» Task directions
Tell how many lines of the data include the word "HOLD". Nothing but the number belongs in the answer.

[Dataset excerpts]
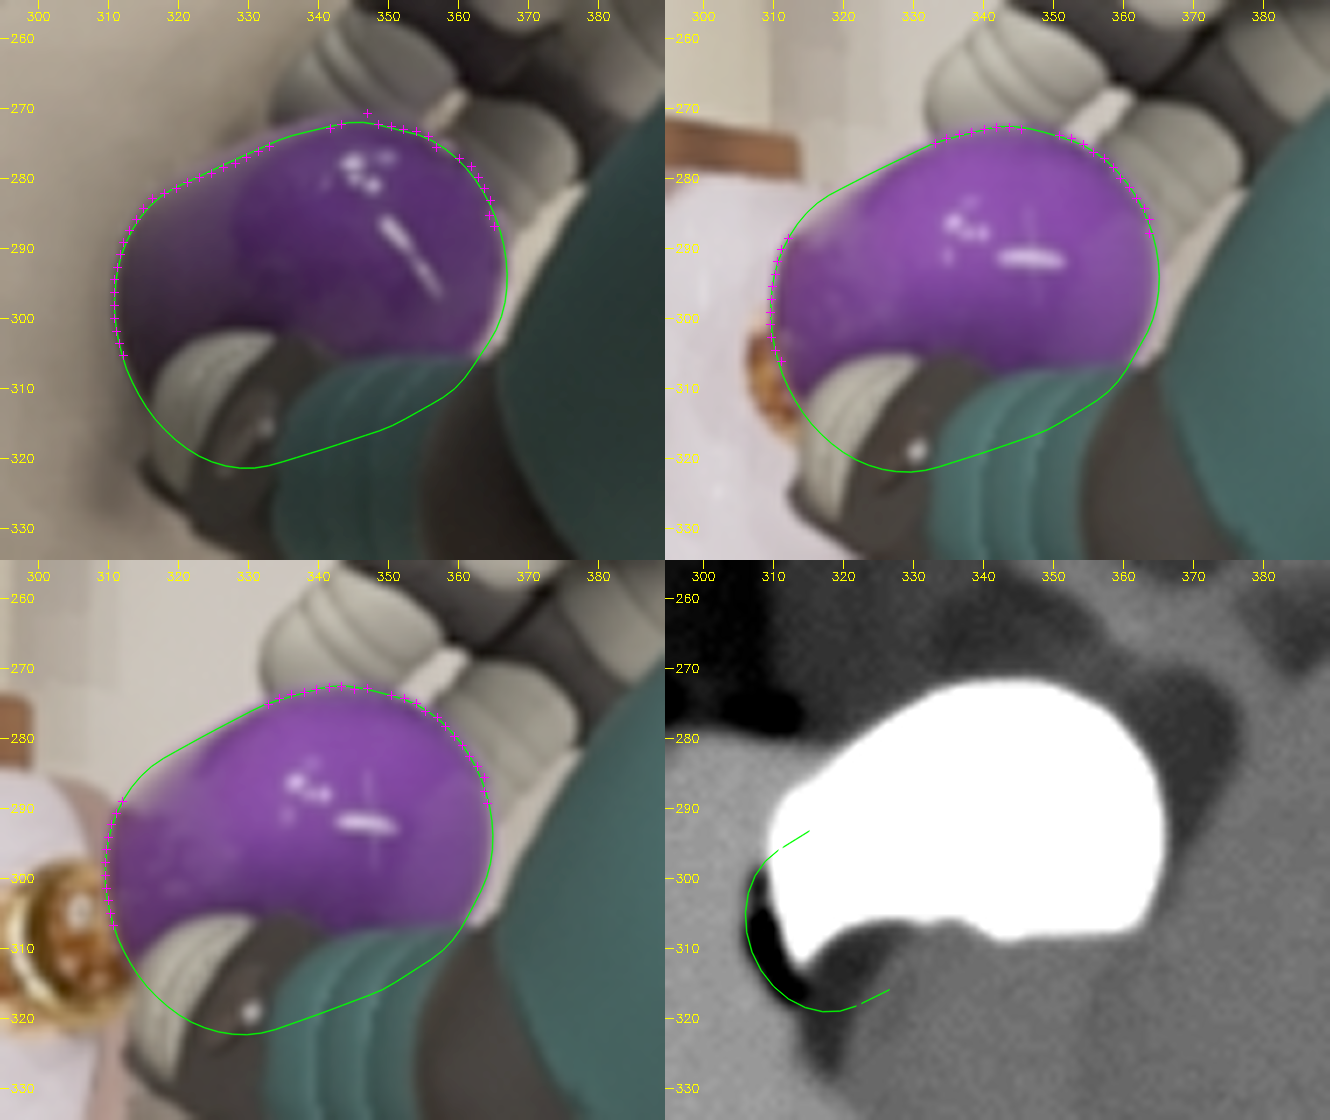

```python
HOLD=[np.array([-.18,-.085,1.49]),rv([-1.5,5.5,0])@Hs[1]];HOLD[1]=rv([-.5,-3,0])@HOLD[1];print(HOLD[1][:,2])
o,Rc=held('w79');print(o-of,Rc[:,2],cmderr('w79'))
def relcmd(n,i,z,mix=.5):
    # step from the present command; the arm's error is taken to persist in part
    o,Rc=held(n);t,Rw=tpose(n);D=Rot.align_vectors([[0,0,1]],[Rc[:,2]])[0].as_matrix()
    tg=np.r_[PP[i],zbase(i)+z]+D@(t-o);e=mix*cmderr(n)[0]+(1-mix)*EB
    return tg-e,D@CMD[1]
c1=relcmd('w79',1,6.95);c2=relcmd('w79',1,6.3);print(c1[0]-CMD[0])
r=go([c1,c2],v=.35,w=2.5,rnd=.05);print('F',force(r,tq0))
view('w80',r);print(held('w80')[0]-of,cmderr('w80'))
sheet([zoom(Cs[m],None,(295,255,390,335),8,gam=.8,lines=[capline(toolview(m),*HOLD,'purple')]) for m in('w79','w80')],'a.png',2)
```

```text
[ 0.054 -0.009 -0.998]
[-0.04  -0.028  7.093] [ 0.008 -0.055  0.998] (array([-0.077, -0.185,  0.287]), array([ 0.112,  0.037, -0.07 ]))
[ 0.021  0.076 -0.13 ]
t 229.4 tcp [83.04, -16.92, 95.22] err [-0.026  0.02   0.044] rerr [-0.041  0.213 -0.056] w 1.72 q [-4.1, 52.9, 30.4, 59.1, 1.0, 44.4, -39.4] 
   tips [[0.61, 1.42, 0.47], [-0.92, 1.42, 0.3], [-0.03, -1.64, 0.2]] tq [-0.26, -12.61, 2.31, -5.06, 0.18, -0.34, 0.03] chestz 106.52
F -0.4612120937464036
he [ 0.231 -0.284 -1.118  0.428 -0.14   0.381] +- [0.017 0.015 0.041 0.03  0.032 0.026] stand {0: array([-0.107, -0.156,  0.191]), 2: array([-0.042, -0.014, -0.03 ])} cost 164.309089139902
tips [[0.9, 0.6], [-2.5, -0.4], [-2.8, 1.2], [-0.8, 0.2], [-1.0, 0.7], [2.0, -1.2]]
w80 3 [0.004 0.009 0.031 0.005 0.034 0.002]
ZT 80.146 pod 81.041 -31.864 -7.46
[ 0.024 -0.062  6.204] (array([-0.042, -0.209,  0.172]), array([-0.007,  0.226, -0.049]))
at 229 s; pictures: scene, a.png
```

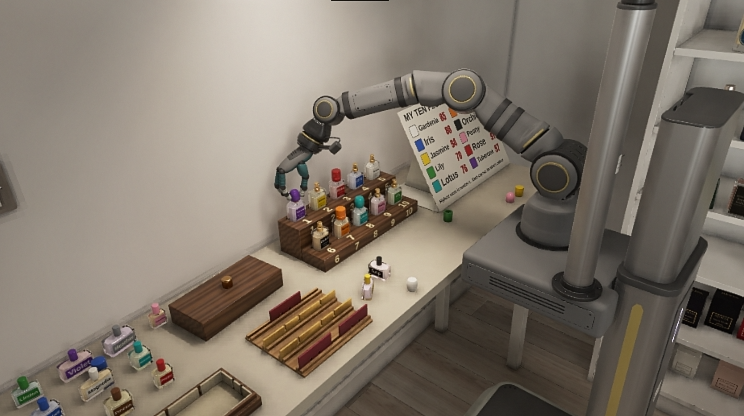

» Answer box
2